SK Hynix U.S. Debut to Test AI Market Strength

South Korean chipmaker SK Hynix is scheduled to debut on the Nasdaq this Friday, with its listing expected to raise approximately $29 billion. This event could serve as a significant barometer for the broader market's health, particularly within the artificial intelligence sector. The company's stock has experienced a remarkable surge of 770% over the past 12 months on the Korea Exchange, driven by its critical role as a top supplier of high-bandwidth memory (HBM) chips, essential for AI applications, and as Nvidia's preferred provider. This rally has even surpassed that of Micron Technology, which saw a 700% increase in the same period.
The market's sensitivity to SK Hynix's performance was evident last month when comments about potentially slowing AI memory business led to the Kospi stock index experiencing its fifth-worst daily plunge in history. Global stock indexes followed suit, and subsequent strong earnings from Micron were insufficient to fully restore market confidence. Analysts at Capital Economics, including senior markets economist James Reilly, have expressed concern over such volatility, noting that similar selloffs have historically preceded bear markets, such as during the Asian financial crisis, the dot-com bubble, and the Great Financial Crisis.
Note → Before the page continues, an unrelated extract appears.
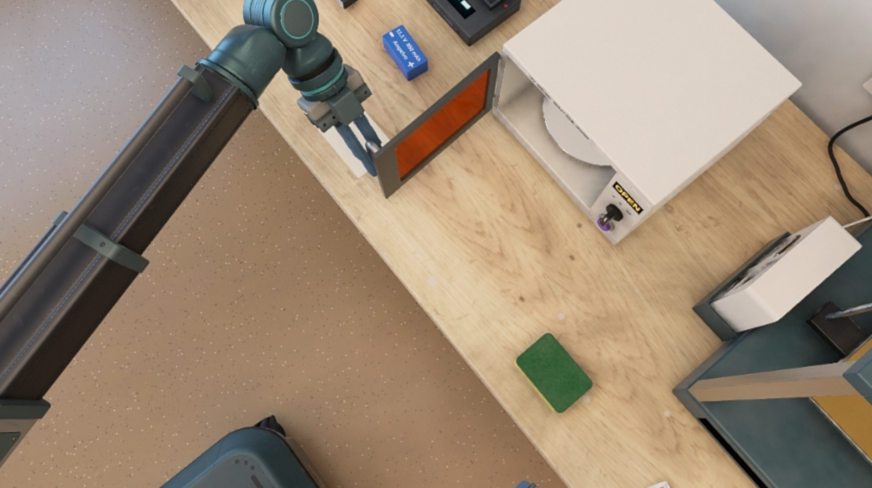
Reilly stated that this volatility suggests "excessive froth" and questions the sustainability of the current rally.
The upcoming U.S. listing, while not as large as SpaceX's recent $86 billion IPO, is anticipated to be the largest first-time share sale by a foreign company on U.S. markets. The performance of SK Hynix's shares on the Nasdaq will be closely watched to gauge investor sentiment towards AI-related equities. The company's significant market capitalization and its pivotal position in the AI supply chain make its debut a crucial test for the ongoing market boom. The volatility observed in other AI-adjacent companies, such as SpaceX, further underscores the potential for significant price swings and the need for careful market assessment.